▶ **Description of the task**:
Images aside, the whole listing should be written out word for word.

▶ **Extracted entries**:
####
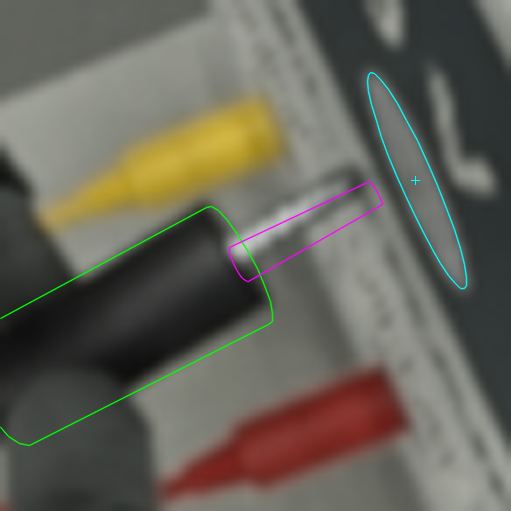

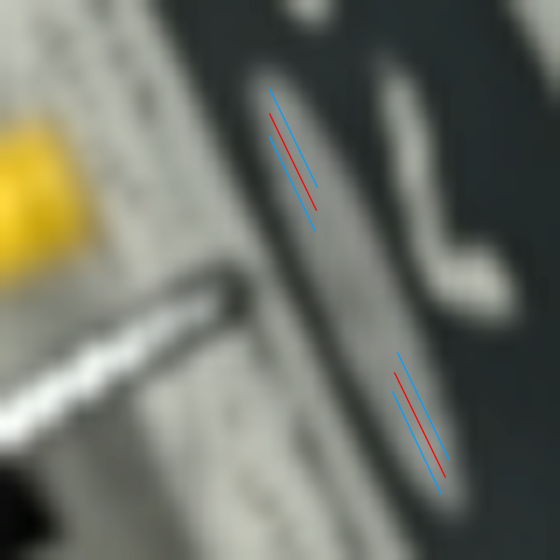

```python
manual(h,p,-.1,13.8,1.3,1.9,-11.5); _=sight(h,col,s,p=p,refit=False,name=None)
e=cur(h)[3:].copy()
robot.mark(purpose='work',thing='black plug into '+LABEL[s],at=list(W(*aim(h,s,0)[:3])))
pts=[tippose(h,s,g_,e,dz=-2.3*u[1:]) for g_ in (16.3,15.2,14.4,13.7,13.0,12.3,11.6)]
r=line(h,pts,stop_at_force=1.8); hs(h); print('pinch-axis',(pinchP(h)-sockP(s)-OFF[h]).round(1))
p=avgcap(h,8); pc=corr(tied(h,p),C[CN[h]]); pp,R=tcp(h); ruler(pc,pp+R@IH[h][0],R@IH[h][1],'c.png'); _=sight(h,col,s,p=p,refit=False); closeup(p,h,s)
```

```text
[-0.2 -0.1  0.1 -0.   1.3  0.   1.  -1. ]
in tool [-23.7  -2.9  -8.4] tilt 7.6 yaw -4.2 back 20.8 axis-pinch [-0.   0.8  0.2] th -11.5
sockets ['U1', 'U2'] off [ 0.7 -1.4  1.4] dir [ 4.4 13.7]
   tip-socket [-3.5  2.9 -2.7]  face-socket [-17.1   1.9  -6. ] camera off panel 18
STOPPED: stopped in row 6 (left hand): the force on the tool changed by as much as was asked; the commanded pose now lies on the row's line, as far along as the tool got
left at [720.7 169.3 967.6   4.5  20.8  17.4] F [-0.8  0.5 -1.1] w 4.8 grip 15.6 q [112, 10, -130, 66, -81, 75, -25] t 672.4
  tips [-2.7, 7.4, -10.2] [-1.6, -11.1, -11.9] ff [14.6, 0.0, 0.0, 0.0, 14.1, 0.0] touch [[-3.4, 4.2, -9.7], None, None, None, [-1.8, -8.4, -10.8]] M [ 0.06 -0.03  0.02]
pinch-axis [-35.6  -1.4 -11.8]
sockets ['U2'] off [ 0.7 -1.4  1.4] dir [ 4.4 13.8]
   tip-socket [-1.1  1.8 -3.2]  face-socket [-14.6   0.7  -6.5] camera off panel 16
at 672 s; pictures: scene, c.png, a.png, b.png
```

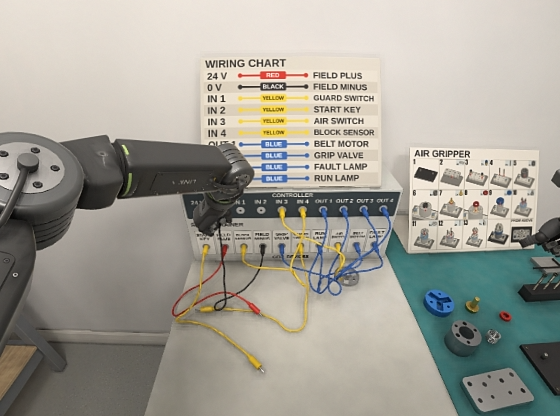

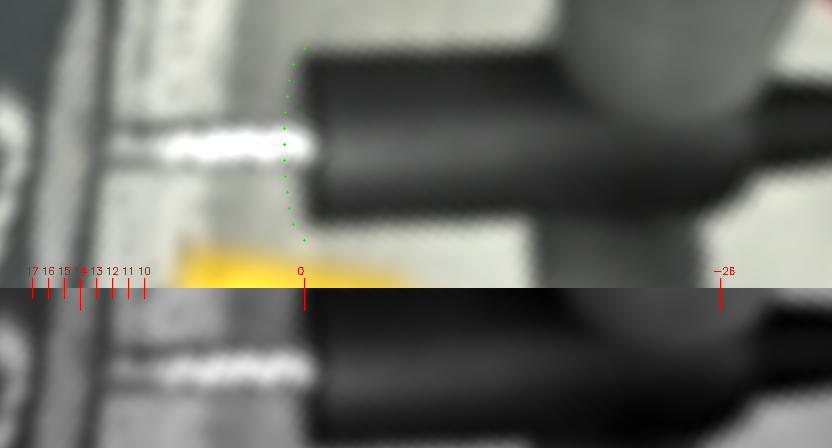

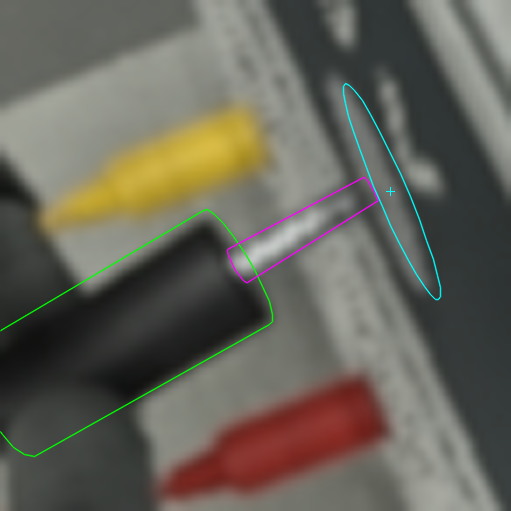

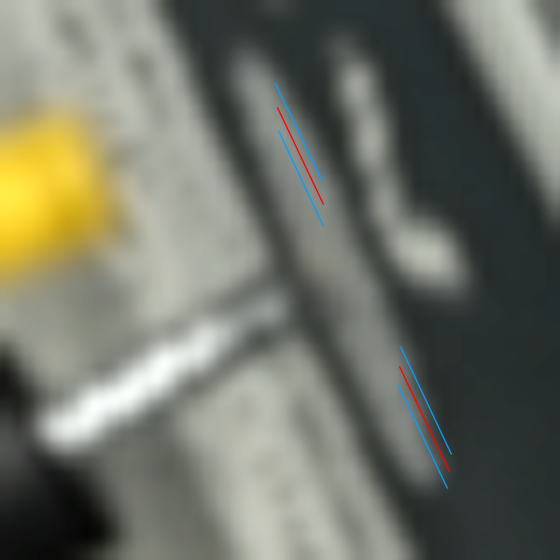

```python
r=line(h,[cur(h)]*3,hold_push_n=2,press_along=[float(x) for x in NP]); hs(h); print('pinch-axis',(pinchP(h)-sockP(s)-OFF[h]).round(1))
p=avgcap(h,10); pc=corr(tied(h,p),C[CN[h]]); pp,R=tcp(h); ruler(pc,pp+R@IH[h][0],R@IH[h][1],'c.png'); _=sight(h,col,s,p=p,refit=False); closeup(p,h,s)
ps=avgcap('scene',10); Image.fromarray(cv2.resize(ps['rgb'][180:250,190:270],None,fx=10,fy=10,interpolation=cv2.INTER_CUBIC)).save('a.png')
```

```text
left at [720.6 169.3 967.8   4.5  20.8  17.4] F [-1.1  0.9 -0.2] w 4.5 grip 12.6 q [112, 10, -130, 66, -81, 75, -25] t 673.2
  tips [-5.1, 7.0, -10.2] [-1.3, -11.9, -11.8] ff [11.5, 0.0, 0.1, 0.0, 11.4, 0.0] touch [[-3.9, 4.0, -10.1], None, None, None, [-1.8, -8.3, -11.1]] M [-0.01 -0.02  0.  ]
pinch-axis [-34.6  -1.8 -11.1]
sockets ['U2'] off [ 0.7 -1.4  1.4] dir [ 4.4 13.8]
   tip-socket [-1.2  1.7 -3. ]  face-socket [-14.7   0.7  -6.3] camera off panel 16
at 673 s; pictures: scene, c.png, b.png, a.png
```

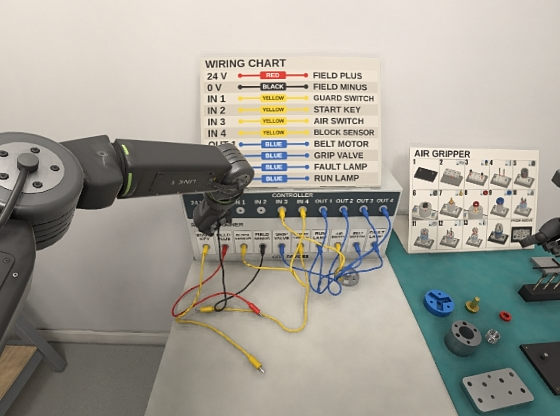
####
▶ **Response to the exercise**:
```python
manual(h,p,-.1,13.8,1.3,1.9,-11.5); _=sight(h,col,s,p=p,refit=False,name=None)
e=cur(h)[3:].copy()
robot.mark(purpose='work',thing='black plug into '+LABEL[s],at=list(W(*aim(h,s,0)[:3])))
pts=[tippose(h,s,g_,e,dz=-2.3*u[1:]) for g_ in (16.3,15.2,14.4,13.7,13.0,12.3,11.6)]
r=line(h,pts,stop_at_force=1.8); hs(h); print('pinch-axis',(pinchP(h)-sockP(s)-OFF[h]).round(1))
p=avgcap(h,8); pc=corr(tied(h,p),C[CN[h]]); pp,R=tcp(h); ruler(pc,pp+R@IH[h][0],R@IH[h][1],'c.png'); _=sight(h,col,s,p=p,refit=False); closeup(p,h,s)
```

```text
[-0.2 -0.1  0.1 -0.   1.3  0.   1.  -1. ]
in tool [-23.7  -2.9  -8.4] tilt 7.6 yaw -4.2 back 20.8 axis-pinch [-0.   0.8  0.2] th -11.5
sockets ['U1', 'U2'] off [ 0.7 -1.4  1.4] dir [ 4.4 13.7]
   tip-socket [-3.5  2.9 -2.7]  face-socket [-17.1   1.9  -6. ] camera off panel 18
STOPPED: stopped in row 6 (left hand): the force on the tool changed by as much as was asked; the commanded pose now lies on the row's line, as far along as the tool got
left at [720.7 169.3 967.6   4.5  20.8  17.4] F [-0.8  0.5 -1.1] w 4.8 grip 15.6 q [112, 10, -130, 66, -81, 75, -25] t 672.4
  tips [-2.7, 7.4, -10.2] [-1.6, -11.1, -11.9] ff [14.6, 0.0, 0.0, 0.0, 14.1, 0.0] touch [[-3.4, 4.2, -9.7], None, None, None, [-1.8, -8.4, -10.8]] M [ 0.06 -0.03  0.02]
pinch-axis [-35.6  -1.4 -11.8]
sockets ['U2'] off [ 0.7 -1.4  1.4] dir [ 4.4 13.8]
   tip-socket [-1.1  1.8 -3.2]  face-socket [-14.6   0.7  -6.5] camera off panel 16
at 672 s; pictures: scene, c.png, a.png, b.png
```





```python
r=line(h,[cur(h)]*3,hold_push_n=2,press_along=[float(x) for x in NP]); hs(h); print('pinch-axis',(pinchP(h)-sockP(s)-OFF[h]).round(1))
p=avgcap(h,10); pc=corr(tied(h,p),C[CN[h]]); pp,R=tcp(h); ruler(pc,pp+R@IH[h][0],R@IH[h][1],'c.png'); _=sight(h,col,s,p=p,refit=False); closeup(p,h,s)
ps=avgcap('scene',10); Image.fromarray(cv2.resize(ps['rgb'][180:250,190:270],None,fx=10,fy=10,interpolation=cv2.INTER_CUBIC)).save('a.png')
```

```text
left at [720.6 169.3 967.8   4.5  20.8  17.4] F [-1.1  0.9 -0.2] w 4.5 grip 12.6 q [112, 10, -130, 66, -81, 75, -25] t 673.2
  tips [-5.1, 7.0, -10.2] [-1.3, -11.9, -11.8] ff [11.5, 0.0, 0.1, 0.0, 11.4, 0.0] touch [[-3.9, 4.0, -10.1], None, None, None, [-1.8, -8.3, -11.1]] M [-0.01 -0.02  0.  ]
pinch-axis [-34.6  -1.8 -11.1]
sockets ['U2'] off [ 0.7 -1.4  1.4] dir [ 4.4 13.8]
   tip-socket [-1.2  1.7 -3. ]  face-socket [-14.7   0.7  -6.3] camera off panel 16
at 673 s; pictures: scene, c.png, b.png, a.png
```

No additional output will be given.